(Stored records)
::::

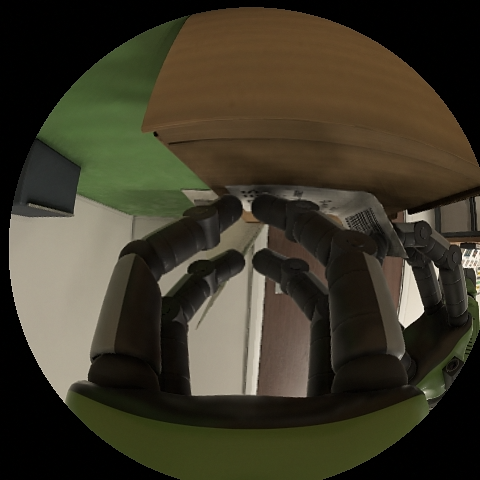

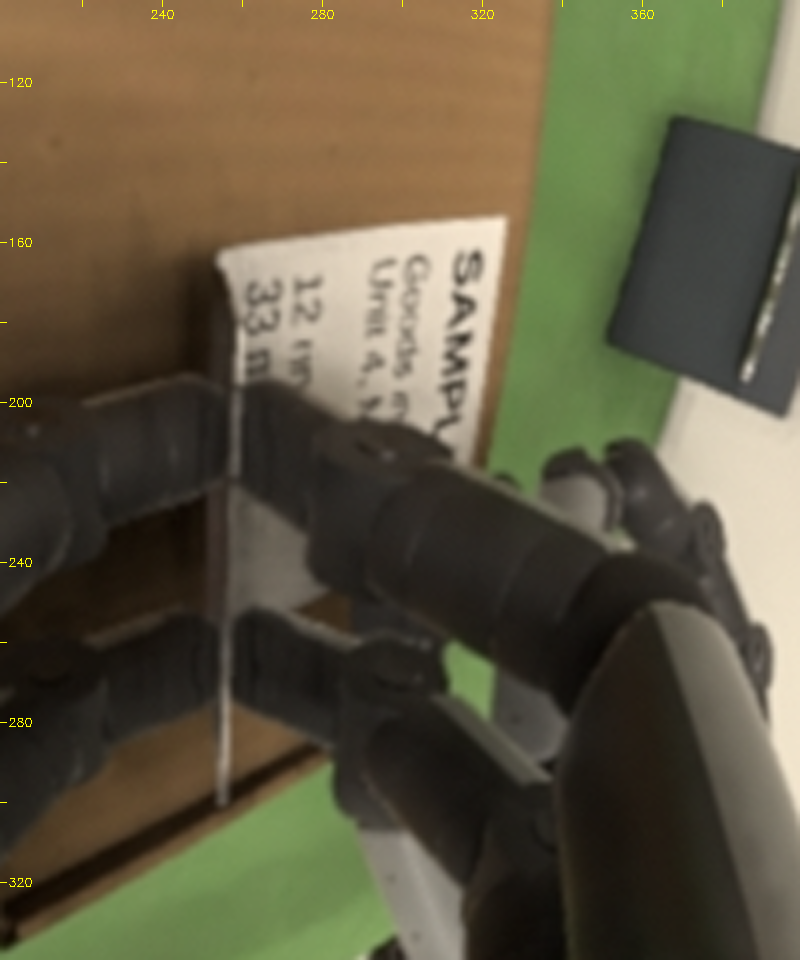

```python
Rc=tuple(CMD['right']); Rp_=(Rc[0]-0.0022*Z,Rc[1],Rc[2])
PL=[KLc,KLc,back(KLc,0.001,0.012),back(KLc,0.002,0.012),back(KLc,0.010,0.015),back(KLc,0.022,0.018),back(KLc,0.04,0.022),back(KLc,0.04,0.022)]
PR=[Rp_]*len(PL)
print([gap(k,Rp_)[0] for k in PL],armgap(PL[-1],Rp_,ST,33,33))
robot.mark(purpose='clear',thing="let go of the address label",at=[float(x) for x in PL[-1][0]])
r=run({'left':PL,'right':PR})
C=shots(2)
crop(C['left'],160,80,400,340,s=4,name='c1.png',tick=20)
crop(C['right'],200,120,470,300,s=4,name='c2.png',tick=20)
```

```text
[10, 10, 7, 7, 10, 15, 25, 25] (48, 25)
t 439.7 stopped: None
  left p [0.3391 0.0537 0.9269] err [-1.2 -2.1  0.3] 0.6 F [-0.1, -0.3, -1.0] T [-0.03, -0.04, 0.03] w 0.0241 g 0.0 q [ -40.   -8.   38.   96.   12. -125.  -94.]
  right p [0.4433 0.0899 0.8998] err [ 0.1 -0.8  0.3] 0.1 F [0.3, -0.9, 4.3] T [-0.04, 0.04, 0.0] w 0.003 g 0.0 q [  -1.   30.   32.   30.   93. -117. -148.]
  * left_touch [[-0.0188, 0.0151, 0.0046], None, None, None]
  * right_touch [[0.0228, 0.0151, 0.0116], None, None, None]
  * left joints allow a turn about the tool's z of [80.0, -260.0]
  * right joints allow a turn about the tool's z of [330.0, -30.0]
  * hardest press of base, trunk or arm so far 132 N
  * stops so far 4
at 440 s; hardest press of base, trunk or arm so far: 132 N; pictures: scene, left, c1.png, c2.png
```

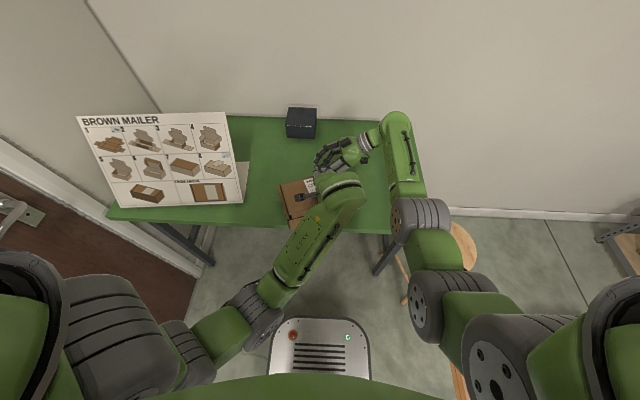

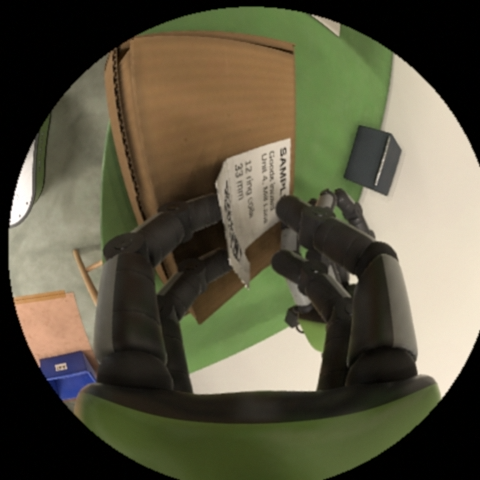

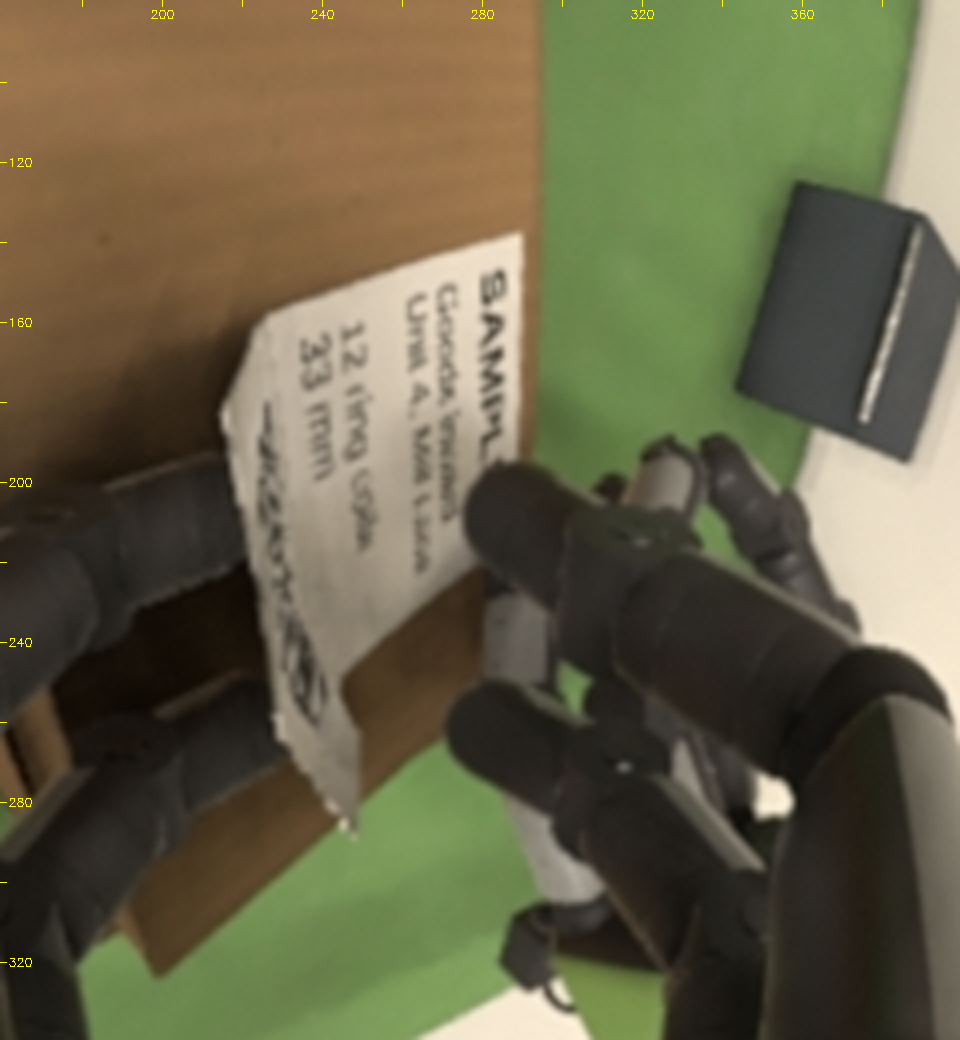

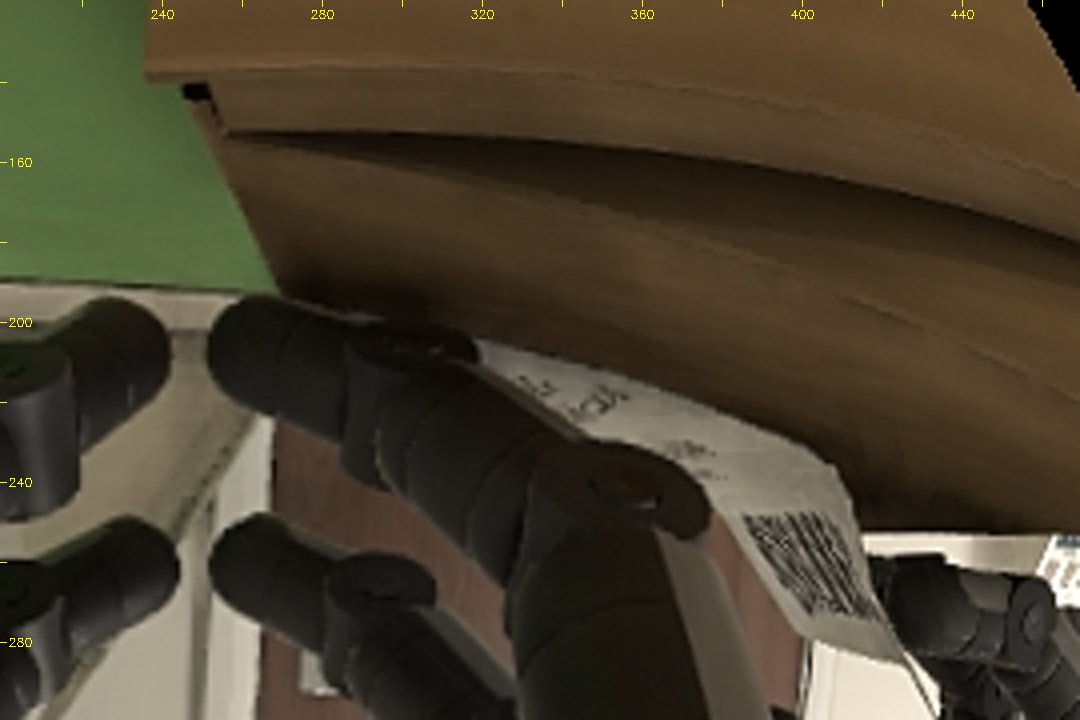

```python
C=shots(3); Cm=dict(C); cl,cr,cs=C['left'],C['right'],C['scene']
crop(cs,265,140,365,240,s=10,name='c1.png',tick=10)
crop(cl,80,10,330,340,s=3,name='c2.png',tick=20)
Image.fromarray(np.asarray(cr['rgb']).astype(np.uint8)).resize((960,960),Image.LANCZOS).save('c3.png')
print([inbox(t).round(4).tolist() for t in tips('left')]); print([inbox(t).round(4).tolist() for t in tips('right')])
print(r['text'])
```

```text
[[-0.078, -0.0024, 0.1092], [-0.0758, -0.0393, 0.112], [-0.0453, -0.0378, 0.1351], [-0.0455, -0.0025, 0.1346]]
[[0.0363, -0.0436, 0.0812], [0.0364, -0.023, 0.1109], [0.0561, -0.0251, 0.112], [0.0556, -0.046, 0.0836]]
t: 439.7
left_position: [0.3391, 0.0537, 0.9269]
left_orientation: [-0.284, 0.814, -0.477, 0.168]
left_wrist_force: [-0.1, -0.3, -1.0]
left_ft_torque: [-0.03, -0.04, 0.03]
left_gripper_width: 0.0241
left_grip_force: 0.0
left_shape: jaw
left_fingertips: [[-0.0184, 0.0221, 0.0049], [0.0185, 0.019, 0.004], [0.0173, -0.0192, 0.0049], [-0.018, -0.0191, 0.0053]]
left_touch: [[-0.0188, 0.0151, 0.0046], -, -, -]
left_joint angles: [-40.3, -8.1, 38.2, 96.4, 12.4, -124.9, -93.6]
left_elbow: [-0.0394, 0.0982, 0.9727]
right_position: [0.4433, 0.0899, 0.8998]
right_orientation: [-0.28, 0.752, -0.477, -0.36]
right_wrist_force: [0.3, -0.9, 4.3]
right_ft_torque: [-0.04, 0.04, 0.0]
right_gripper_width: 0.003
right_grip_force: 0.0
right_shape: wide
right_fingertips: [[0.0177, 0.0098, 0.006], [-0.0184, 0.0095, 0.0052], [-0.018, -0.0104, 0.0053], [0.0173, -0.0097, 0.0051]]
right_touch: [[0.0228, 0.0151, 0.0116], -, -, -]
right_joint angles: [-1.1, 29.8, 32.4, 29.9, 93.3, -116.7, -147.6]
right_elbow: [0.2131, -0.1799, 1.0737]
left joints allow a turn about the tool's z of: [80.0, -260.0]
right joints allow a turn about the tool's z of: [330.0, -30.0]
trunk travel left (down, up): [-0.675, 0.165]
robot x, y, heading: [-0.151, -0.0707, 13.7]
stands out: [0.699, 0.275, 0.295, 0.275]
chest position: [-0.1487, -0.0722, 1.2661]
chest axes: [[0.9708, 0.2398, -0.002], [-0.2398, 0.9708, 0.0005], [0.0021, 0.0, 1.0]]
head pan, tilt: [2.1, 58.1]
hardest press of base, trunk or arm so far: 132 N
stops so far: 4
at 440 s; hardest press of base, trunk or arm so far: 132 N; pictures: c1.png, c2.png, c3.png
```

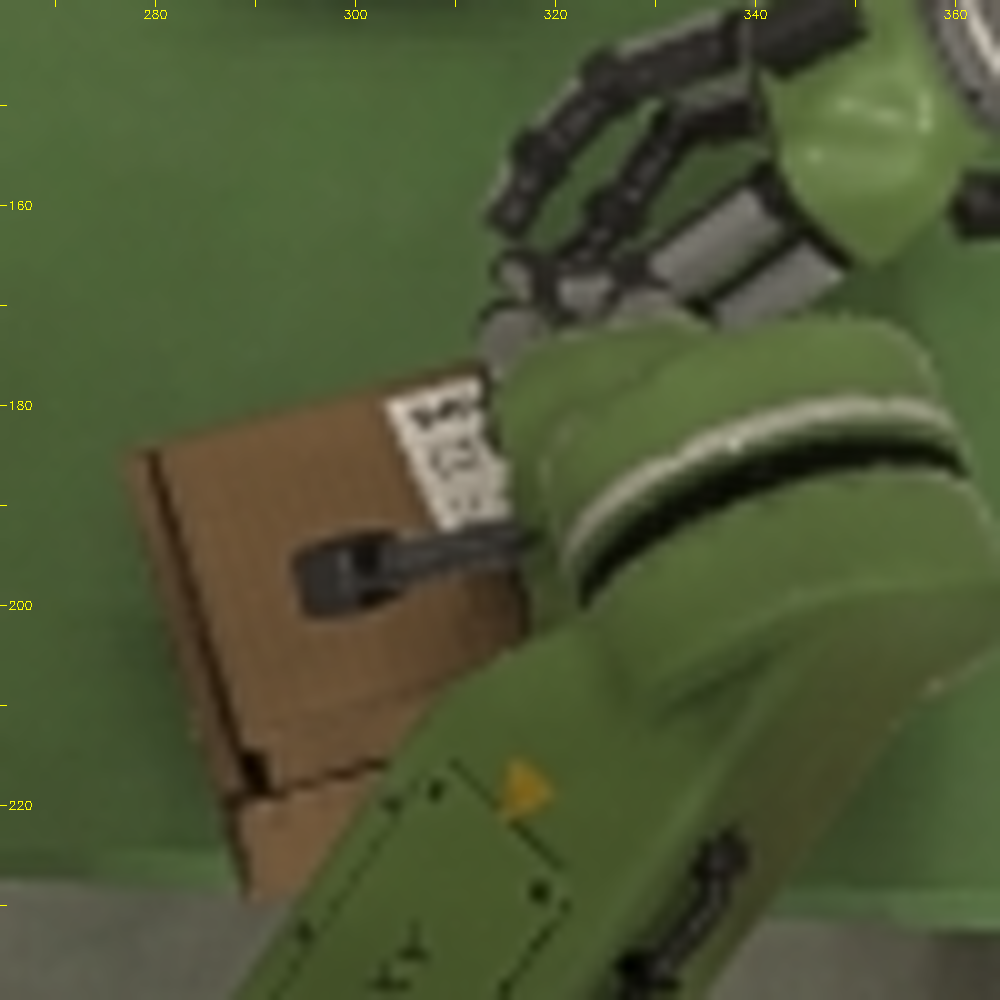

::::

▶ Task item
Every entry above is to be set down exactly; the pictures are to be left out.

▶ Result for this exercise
```python
Rc=tuple(CMD['right']); Rp_=(Rc[0]-0.0022*Z,Rc[1],Rc[2])
PL=[KLc,KLc,back(KLc,0.001,0.012),back(KLc,0.002,0.012),back(KLc,0.010,0.015),back(KLc,0.022,0.018),back(KLc,0.04,0.022),back(KLc,0.04,0.022)]
PR=[Rp_]*len(PL)
print([gap(k,Rp_)[0] for k in PL],armgap(PL[-1],Rp_,ST,33,33))
robot.mark(purpose='clear',thing="let go of the address label",at=[float(x) for x in PL[-1][0]])
r=run({'left':PL,'right':PR})
C=shots(2)
crop(C['left'],160,80,400,340,s=4,name='c1.png',tick=20)
crop(C['right'],200,120,470,300,s=4,name='c2.png',tick=20)
```

```text
[10, 10, 7, 7, 10, 15, 25, 25] (48, 25)
t 439.7 stopped: None
  left p [0.3391 0.0537 0.9269] err [-1.2 -2.1  0.3] 0.6 F [-0.1, -0.3, -1.0] T [-0.03, -0.04, 0.03] w 0.0241 g 0.0 q [ -40.   -8.   38.   96.   12. -125.  -94.]
  right p [0.4433 0.0899 0.8998] err [ 0.1 -0.8  0.3] 0.1 F [0.3, -0.9, 4.3] T [-0.04, 0.04, 0.0] w 0.003 g 0.0 q [  -1.   30.   32.   30.   93. -117. -148.]
  * left_touch [[-0.0188, 0.0151, 0.0046], None, None, None]
  * right_touch [[0.0228, 0.0151, 0.0116], None, None, None]
  * left joints allow a turn about the tool's z of [80.0, -260.0]
  * right joints allow a turn about the tool's z of [330.0, -30.0]
  * hardest press of base, trunk or arm so far 132 N
  * stops so far 4
at 440 s; hardest press of base, trunk or arm so far: 132 N; pictures: scene, left, c1.png, c2.png
```





```python
C=shots(3); Cm=dict(C); cl,cr,cs=C['left'],C['right'],C['scene']
crop(cs,265,140,365,240,s=10,name='c1.png',tick=10)
crop(cl,80,10,330,340,s=3,name='c2.png',tick=20)
Image.fromarray(np.asarray(cr['rgb']).astype(np.uint8)).resize((960,960),Image.LANCZOS).save('c3.png')
print([inbox(t).round(4).tolist() for t in tips('left')]); print([inbox(t).round(4).tolist() for t in tips('right')])
print(r['text'])
```

```text
[[-0.078, -0.0024, 0.1092], [-0.0758, -0.0393, 0.112], [-0.0453, -0.0378, 0.1351], [-0.0455, -0.0025, 0.1346]]
[[0.0363, -0.0436, 0.0812], [0.0364, -0.023, 0.1109], [0.0561, -0.0251, 0.112], [0.0556, -0.046, 0.0836]]
t: 439.7
left_position: [0.3391, 0.0537, 0.9269]
left_orientation: [-0.284, 0.814, -0.477, 0.168]
left_wrist_force: [-0.1, -0.3, -1.0]
left_ft_torque: [-0.03, -0.04, 0.03]
left_gripper_width: 0.0241
left_grip_force: 0.0
left_shape: jaw
left_fingertips: [[-0.0184, 0.0221, 0.0049], [0.0185, 0.019, 0.004], [0.0173, -0.0192, 0.0049], [-0.018, -0.0191, 0.0053]]
left_touch: [[-0.0188, 0.0151, 0.0046], -, -, -]
left_joint angles: [-40.3, -8.1, 38.2, 96.4, 12.4, -124.9, -93.6]
left_elbow: [-0.0394, 0.0982, 0.9727]
right_position: [0.4433, 0.0899, 0.8998]
right_orientation: [-0.28, 0.752, -0.477, -0.36]
right_wrist_force: [0.3, -0.9, 4.3]
right_ft_torque: [-0.04, 0.04, 0.0]
right_gripper_width: 0.003
right_grip_force: 0.0
right_shape: wide
right_fingertips: [[0.0177, 0.0098, 0.006], [-0.0184, 0.0095, 0.0052], [-0.018, -0.0104, 0.0053], [0.0173, -0.0097, 0.0051]]
right_touch: [[0.0228, 0.0151, 0.0116], -, -, -]
right_joint angles: [-1.1, 29.8, 32.4, 29.9, 93.3, -116.7, -147.6]
right_elbow: [0.2131, -0.1799, 1.0737]
left joints allow a turn about the tool's z of: [80.0, -260.0]
right joints allow a turn about the tool's z of: [330.0, -30.0]
trunk travel left (down, up): [-0.675, 0.165]
robot x, y, heading: [-0.151, -0.0707, 13.7]
stands out: [0.699, 0.275, 0.295, 0.275]
chest position: [-0.1487, -0.0722, 1.2661]
chest axes: [[0.9708, 0.2398, -0.002], [-0.2398, 0.9708, 0.0005], [0.0021, 0.0, 1.0]]
head pan, tilt: [2.1, 58.1]
hardest press of base, trunk or arm so far: 132 N
stops so far: 4
at 440 s; hardest press of base, trunk or arm so far: 132 N; pictures: c1.png, c2.png, c3.png
```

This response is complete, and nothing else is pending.